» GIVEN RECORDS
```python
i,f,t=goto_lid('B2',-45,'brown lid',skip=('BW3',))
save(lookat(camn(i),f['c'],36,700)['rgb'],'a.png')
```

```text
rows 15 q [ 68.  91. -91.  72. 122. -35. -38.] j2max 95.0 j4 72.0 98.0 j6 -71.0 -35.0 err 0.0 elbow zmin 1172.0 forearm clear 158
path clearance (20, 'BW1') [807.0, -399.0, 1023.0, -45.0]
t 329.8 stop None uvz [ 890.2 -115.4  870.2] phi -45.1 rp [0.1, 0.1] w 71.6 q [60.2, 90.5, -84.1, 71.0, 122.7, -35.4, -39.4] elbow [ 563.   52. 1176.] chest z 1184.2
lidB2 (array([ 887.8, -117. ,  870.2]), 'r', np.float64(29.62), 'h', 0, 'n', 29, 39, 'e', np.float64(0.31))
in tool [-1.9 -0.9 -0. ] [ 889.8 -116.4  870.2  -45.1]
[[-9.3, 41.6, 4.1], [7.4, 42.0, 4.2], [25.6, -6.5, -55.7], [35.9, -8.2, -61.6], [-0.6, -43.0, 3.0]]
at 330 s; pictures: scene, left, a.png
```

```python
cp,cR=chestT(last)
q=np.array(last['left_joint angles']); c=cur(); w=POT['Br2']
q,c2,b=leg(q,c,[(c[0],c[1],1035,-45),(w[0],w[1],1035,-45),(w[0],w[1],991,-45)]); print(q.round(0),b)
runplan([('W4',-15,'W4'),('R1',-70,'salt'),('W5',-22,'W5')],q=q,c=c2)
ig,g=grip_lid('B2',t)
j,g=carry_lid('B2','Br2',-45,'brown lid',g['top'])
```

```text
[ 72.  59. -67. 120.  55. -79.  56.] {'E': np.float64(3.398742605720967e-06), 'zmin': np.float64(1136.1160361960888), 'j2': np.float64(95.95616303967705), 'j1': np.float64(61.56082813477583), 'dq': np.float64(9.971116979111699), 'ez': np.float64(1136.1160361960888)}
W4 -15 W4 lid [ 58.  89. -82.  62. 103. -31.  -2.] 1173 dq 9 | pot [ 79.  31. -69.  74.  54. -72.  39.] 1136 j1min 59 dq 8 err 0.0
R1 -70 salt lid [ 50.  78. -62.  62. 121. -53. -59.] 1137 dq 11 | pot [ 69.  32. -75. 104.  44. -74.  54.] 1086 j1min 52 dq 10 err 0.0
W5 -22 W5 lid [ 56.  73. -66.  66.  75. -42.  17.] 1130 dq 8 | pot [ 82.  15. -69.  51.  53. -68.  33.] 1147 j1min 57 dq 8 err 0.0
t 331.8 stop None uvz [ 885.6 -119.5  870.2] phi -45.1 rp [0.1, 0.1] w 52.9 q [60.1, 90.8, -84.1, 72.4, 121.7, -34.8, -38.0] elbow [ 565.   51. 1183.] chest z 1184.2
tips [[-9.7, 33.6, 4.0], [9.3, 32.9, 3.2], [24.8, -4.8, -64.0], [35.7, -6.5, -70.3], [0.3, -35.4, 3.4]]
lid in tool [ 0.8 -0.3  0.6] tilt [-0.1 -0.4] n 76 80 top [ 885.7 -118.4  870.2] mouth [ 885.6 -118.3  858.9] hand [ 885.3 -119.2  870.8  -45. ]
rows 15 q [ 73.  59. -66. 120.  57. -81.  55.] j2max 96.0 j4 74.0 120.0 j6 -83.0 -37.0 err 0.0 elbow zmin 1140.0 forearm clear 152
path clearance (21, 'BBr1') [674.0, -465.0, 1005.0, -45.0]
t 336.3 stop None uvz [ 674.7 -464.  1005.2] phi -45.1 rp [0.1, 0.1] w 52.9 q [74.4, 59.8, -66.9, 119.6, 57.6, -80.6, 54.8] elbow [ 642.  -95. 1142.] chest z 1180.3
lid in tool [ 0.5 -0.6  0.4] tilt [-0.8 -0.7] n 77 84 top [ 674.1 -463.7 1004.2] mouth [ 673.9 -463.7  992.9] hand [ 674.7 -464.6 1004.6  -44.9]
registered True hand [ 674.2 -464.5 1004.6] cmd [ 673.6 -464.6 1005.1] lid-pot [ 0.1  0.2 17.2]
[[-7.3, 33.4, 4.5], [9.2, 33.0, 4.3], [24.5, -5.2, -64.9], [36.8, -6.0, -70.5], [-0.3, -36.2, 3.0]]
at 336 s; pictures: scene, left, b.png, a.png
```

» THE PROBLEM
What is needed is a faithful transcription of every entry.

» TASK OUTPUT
```python
i,f,t=goto_lid('B2',-45,'brown lid',skip=('BW3',))
save(lookat(camn(i),f['c'],36,700)['rgb'],'a.png')
```

```text
rows 15 q [ 68.  91. -91.  72. 122. -35. -38.] j2max 95.0 j4 72.0 98.0 j6 -71.0 -35.0 err 0.0 elbow zmin 1172.0 forearm clear 158
path clearance (20, 'BW1') [807.0, -399.0, 1023.0, -45.0]
t 329.8 stop None uvz [ 890.2 -115.4  870.2] phi -45.1 rp [0.1, 0.1] w 71.6 q [60.2, 90.5, -84.1, 71.0, 122.7, -35.4, -39.4] elbow [ 563.   52. 1176.] chest z 1184.2
lidB2 (array([ 887.8, -117. ,  870.2]), 'r', np.float64(29.62), 'h', 0, 'n', 29, 39, 'e', np.float64(0.31))
in tool [-1.9 -0.9 -0. ] [ 889.8 -116.4  870.2  -45.1]
[[-9.3, 41.6, 4.1], [7.4, 42.0, 4.2], [25.6, -6.5, -55.7], [35.9, -8.2, -61.6], [-0.6, -43.0, 3.0]]
at 330 s; pictures: scene, left, a.png
```

```python
cp,cR=chestT(last)
q=np.array(last['left_joint angles']); c=cur(); w=POT['Br2']
q,c2,b=leg(q,c,[(c[0],c[1],1035,-45),(w[0],w[1],1035,-45),(w[0],w[1],991,-45)]); print(q.round(0),b)
runplan([('W4',-15,'W4'),('R1',-70,'salt'),('W5',-22,'W5')],q=q,c=c2)
ig,g=grip_lid('B2',t)
j,g=carry_lid('B2','Br2',-45,'brown lid',g['top'])
```

```text
[ 72.  59. -67. 120.  55. -79.  56.] {'E': np.float64(3.398742605720967e-06), 'zmin': np.float64(1136.1160361960888), 'j2': np.float64(95.95616303967705), 'j1': np.float64(61.56082813477583), 'dq': np.float64(9.971116979111699), 'ez': np.float64(1136.1160361960888)}
W4 -15 W4 lid [ 58.  89. -82.  62. 103. -31.  -2.] 1173 dq 9 | pot [ 79.  31. -69.  74.  54. -72.  39.] 1136 j1min 59 dq 8 err 0.0
R1 -70 salt lid [ 50.  78. -62.  62. 121. -53. -59.] 1137 dq 11 | pot [ 69.  32. -75. 104.  44. -74.  54.] 1086 j1min 52 dq 10 err 0.0
W5 -22 W5 lid [ 56.  73. -66.  66.  75. -42.  17.] 1130 dq 8 | pot [ 82.  15. -69.  51.  53. -68.  33.] 1147 j1min 57 dq 8 err 0.0
t 331.8 stop None uvz [ 885.6 -119.5  870.2] phi -45.1 rp [0.1, 0.1] w 52.9 q [60.1, 90.8, -84.1, 72.4, 121.7, -34.8, -38.0] elbow [ 565.   51. 1183.] chest z 1184.2
tips [[-9.7, 33.6, 4.0], [9.3, 32.9, 3.2], [24.8, -4.8, -64.0], [35.7, -6.5, -70.3], [0.3, -35.4, 3.4]]
lid in tool [ 0.8 -0.3  0.6] tilt [-0.1 -0.4] n 76 80 top [ 885.7 -118.4  870.2] mouth [ 885.6 -118.3  858.9] hand [ 885.3 -119.2  870.8  -45. ]
rows 15 q [ 73.  59. -66. 120.  57. -81.  55.] j2max 96.0 j4 74.0 120.0 j6 -83.0 -37.0 err 0.0 elbow zmin 1140.0 forearm clear 152
path clearance (21, 'BBr1') [674.0, -465.0, 1005.0, -45.0]
t 336.3 stop None uvz [ 674.7 -464.  1005.2] phi -45.1 rp [0.1, 0.1] w 52.9 q [74.4, 59.8, -66.9, 119.6, 57.6, -80.6, 54.8] elbow [ 642.  -95. 1142.] chest z 1180.3
lid in tool [ 0.5 -0.6  0.4] tilt [-0.8 -0.7] n 77 84 top [ 674.1 -463.7 1004.2] mouth [ 673.9 -463.7  992.9] hand [ 674.7 -464.6 1004.6  -44.9]
registered True hand [ 674.2 -464.5 1004.6] cmd [ 673.6 -464.6 1005.1] lid-pot [ 0.1  0.2 17.2]
[[-7.3, 33.4, 4.5], [9.2, 33.0, 4.3], [24.5, -5.2, -64.9], [36.8, -6.0, -70.5], [-0.3, -36.2, 3.0]]
at 336 s; pictures: scene, left, b.png, a.png
```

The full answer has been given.